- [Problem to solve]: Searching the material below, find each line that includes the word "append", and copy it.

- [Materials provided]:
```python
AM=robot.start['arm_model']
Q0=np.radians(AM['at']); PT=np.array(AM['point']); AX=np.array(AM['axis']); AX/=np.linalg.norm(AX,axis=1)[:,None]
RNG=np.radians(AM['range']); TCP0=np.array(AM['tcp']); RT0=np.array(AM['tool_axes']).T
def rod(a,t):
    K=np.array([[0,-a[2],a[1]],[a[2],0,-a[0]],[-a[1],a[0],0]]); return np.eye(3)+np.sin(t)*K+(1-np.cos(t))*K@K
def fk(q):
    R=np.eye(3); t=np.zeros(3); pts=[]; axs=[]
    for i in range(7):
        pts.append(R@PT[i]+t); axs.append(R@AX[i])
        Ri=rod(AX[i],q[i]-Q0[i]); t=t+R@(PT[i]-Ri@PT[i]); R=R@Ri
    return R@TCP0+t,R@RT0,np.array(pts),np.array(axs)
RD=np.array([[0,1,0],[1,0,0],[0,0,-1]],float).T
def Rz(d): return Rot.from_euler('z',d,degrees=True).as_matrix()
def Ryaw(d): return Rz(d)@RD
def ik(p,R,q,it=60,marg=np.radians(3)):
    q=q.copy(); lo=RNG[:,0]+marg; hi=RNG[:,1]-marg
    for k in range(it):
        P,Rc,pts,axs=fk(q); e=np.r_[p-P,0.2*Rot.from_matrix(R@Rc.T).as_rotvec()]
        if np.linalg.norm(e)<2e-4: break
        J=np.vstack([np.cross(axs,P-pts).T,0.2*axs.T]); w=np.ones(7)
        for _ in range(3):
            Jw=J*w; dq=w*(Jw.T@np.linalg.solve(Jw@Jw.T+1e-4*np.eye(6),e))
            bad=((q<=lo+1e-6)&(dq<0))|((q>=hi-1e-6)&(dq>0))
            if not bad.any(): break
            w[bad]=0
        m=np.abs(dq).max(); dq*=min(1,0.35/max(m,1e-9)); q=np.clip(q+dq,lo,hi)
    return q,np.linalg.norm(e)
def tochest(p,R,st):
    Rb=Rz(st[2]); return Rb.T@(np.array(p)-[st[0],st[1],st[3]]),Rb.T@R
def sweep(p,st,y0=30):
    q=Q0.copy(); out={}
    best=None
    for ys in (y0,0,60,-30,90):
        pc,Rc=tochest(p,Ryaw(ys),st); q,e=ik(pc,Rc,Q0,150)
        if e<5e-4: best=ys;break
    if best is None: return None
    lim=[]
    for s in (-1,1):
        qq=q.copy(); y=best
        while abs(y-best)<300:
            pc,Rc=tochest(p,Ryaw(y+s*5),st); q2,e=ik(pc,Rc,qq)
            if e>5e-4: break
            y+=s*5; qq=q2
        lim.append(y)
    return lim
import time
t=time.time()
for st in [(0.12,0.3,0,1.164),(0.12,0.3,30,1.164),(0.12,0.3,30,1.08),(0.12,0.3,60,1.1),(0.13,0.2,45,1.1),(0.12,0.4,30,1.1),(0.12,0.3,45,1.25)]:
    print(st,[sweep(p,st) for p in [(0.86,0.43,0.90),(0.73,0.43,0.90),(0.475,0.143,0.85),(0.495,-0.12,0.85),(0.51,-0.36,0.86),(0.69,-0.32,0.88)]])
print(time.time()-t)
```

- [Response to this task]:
        pts.append(R@PT[i]+t); axs.append(R@AX[i])
        lim.append(y)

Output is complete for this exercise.